What are tax focus areas across the life cycle of an investment?

As demonstrated above, each structure has its own legal, regulatory and accounting considerations, as well as specific tax complexities. Insurance companies may face unique considerations.

It’s important to understand the participants in the transaction and whether the structure will be considered a partnership, a debt investment, a disregarded entity or another form of entity for tax purposes.

The type of structure will typically drive data obligations for the insurer and asset manager. If an asset manager manages a wholly owned structure, for instance, the manager may be responsible for preparing asset-level computations. Insurers and asset managers should discuss this at the beginning of the investment cycle.

An investment in rated notes will require upfront structuring and analysis of the instrument and arrangement to determine the US tax classification as debt or equity and the relevant required tax reporting.

Differences in treatment under NAIC statutory accounting, US GAAP and tax rules can pose operational challenges, such as the manual tracking of book and tax reporting across multiple tranches.

Special considerations apply, including under sec. 163(j), when insurers own both debt and equity instruments in a vehicle.

Potential tax implications may apply if the vehicle restructures the debt that it has issued, or debt instruments held by the vehicle are modified. 

Derivatives leveraged by insurers to manage certain risks, such as interest rate or credit risk, may introduce additional tax complexities. 

The treatment of distressed debt differs between the type of taxpayer holding the debt (for example, a partnership versus an insurance company).

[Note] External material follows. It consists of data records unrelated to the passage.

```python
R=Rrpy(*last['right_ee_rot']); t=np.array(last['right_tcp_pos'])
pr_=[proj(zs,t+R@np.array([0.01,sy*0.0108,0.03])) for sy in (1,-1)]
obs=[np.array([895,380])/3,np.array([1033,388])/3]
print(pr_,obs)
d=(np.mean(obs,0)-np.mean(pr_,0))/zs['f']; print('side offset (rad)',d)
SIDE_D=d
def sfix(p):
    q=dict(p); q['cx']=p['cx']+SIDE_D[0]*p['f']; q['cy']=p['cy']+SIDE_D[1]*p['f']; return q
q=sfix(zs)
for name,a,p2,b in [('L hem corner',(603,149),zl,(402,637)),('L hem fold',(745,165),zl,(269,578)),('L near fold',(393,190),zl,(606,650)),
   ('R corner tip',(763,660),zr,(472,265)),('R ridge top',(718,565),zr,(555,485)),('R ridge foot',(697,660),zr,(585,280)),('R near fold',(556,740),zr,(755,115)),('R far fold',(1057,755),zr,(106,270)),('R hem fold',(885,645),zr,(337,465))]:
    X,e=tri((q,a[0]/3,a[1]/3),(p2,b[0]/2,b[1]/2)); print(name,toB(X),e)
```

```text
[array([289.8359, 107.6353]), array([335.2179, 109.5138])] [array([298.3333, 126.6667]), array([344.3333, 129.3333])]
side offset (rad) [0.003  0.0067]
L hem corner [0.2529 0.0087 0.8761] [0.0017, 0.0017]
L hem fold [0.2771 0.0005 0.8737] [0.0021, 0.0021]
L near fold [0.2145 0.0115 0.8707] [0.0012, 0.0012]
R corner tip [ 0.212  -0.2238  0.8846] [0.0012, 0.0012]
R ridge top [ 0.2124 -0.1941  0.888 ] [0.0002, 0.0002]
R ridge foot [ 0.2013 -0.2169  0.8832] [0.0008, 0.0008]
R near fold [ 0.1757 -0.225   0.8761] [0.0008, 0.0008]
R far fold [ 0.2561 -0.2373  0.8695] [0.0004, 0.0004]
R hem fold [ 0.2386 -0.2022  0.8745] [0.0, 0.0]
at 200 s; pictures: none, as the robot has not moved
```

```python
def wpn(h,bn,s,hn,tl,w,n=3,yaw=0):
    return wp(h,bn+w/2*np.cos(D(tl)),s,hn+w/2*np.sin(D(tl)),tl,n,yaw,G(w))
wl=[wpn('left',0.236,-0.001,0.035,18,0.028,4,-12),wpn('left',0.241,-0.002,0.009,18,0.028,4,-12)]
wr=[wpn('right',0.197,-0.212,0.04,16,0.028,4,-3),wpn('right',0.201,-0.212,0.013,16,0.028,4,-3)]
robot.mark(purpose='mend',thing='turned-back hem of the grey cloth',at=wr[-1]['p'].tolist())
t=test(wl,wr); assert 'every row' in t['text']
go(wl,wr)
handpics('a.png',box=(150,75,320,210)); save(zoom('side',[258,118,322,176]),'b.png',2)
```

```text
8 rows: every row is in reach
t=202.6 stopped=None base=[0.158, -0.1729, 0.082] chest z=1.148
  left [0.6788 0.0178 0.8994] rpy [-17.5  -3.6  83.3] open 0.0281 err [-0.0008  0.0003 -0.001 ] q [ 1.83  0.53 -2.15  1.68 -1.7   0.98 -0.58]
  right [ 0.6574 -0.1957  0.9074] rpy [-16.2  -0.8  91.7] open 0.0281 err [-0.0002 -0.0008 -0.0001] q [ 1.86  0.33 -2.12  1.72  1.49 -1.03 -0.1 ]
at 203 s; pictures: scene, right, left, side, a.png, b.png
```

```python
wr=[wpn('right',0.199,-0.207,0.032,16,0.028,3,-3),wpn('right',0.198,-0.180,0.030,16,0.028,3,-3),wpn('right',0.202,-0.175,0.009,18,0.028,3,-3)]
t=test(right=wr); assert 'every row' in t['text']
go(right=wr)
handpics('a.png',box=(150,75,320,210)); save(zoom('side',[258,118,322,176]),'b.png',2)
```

Insurers and asset managers should discuss significant debt events and the appropriate tax treatment, including the tax character of related income or loss.

Making the most of private credit 

Insurers will continue to expand capital investment in private credit through direct ownership and structured vehicles, introducing various tax challenges. Early coordination across all stakeholders is important in addressing those challenges.